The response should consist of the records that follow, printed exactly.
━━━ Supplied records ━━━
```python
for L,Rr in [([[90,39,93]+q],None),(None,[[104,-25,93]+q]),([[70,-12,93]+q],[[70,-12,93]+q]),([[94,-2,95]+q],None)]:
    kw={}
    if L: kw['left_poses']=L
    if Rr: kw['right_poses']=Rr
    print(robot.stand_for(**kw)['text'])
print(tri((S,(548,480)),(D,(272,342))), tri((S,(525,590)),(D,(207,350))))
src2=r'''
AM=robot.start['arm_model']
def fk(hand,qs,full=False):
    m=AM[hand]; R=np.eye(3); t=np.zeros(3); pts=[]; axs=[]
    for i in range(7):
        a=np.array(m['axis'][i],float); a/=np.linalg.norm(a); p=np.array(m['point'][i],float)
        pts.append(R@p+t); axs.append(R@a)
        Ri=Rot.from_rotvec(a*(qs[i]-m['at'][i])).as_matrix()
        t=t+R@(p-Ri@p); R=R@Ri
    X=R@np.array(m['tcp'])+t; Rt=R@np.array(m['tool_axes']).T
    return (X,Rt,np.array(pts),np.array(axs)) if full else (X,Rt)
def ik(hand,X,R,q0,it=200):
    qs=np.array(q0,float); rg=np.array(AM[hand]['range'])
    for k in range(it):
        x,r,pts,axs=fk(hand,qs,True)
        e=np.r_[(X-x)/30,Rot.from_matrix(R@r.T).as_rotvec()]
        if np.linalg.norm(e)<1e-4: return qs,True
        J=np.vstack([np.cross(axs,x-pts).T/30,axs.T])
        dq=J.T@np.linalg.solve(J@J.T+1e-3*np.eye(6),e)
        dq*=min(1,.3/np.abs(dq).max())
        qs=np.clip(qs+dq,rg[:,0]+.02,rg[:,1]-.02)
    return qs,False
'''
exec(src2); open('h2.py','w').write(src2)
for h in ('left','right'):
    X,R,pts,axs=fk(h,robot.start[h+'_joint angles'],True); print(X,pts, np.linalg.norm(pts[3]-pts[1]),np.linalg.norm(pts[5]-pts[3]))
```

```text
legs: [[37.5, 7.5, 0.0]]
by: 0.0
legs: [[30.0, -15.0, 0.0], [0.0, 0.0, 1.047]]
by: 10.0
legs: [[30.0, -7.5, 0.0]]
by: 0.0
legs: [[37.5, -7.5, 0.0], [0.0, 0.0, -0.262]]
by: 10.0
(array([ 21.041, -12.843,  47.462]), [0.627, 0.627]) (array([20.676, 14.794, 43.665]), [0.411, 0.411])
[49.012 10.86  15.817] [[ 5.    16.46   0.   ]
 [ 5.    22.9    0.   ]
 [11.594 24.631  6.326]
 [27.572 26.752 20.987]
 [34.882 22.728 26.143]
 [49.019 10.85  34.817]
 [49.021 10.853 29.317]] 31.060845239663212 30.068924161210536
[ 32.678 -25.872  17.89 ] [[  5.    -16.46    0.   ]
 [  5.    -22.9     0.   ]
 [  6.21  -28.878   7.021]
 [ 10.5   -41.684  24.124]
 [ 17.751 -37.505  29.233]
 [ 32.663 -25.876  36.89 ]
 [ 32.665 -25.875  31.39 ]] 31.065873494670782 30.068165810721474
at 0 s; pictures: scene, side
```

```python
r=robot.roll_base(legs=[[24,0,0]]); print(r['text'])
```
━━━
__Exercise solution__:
```python
for L,Rr in [([[90,39,93]+q],None),(None,[[104,-25,93]+q]),([[70,-12,93]+q],[[70,-12,93]+q]),([[94,-2,95]+q],None)]:
    kw={}
    if L: kw['left_poses']=L
    if Rr: kw['right_poses']=Rr
    print(robot.stand_for(**kw)['text'])
print(tri((S,(548,480)),(D,(272,342))), tri((S,(525,590)),(D,(207,350))))
src2=r'''
AM=robot.start['arm_model']
def fk(hand,qs,full=False):
    m=AM[hand]; R=np.eye(3); t=np.zeros(3); pts=[]; axs=[]
    for i in range(7):
        a=np.array(m['axis'][i],float); a/=np.linalg.norm(a); p=np.array(m['point'][i],float)
        pts.append(R@p+t); axs.append(R@a)
        Ri=Rot.from_rotvec(a*(qs[i]-m['at'][i])).as_matrix()
        t=t+R@(p-Ri@p); R=R@Ri
    X=R@np.array(m['tcp'])+t; Rt=R@np.array(m['tool_axes']).T
    return (X,Rt,np.array(pts),np.array(axs)) if full else (X,Rt)
def ik(hand,X,R,q0,it=200):
    qs=np.array(q0,float); rg=np.array(AM[hand]['range'])
    for k in range(it):
        x,r,pts,axs=fk(hand,qs,True)
        e=np.r_[(X-x)/30,Rot.from_matrix(R@r.T).as_rotvec()]
        if np.linalg.norm(e)<1e-4: return qs,True
        J=np.vstack([np.cross(axs,x-pts).T/30,axs.T])
        dq=J.T@np.linalg.solve(J@J.T+1e-3*np.eye(6),e)
        dq*=min(1,.3/np.abs(dq).max())
        qs=np.clip(qs+dq,rg[:,0]+.02,rg[:,1]-.02)
    return qs,False
'''
exec(src2); open('h2.py','w').write(src2)
for h in ('left','right'):
    X,R,pts,axs=fk(h,robot.start[h+'_joint angles'],True); print(X,pts, np.linalg.norm(pts[3]-pts[1]),np.linalg.norm(pts[5]-pts[3]))
```

```text
legs: [[37.5, 7.5, 0.0]]
by: 0.0
legs: [[30.0, -15.0, 0.0], [0.0, 0.0, 1.047]]
by: 10.0
legs: [[30.0, -7.5, 0.0]]
by: 0.0
legs: [[37.5, -7.5, 0.0], [0.0, 0.0, -0.262]]
by: 10.0
(array([ 21.041, -12.843,  47.462]), [0.627, 0.627]) (array([20.676, 14.794, 43.665]), [0.411, 0.411])
[49.012 10.86  15.817] [[ 5.    16.46   0.   ]
 [ 5.    22.9    0.   ]
 [11.594 24.631  6.326]
 [27.572 26.752 20.987]
 [34.882 22.728 26.143]
 [49.019 10.85  34.817]
 [49.021 10.853 29.317]] 31.060845239663212 30.068924161210536
[ 32.678 -25.872  17.89 ] [[  5.    -16.46    0.   ]
 [  5.    -22.9     0.   ]
 [  6.21  -28.878   7.021]
 [ 10.5   -41.684  24.124]
 [ 17.751 -37.505  29.233]
 [ 32.663 -25.876  36.89 ]
 [ 32.665 -25.875  31.39 ]] 31.065873494670782 30.068165810721474
at 0 s; pictures: scene, side
```

```python
r=robot.roll_base(legs=[[24,0,0]]); print(r['text'])
```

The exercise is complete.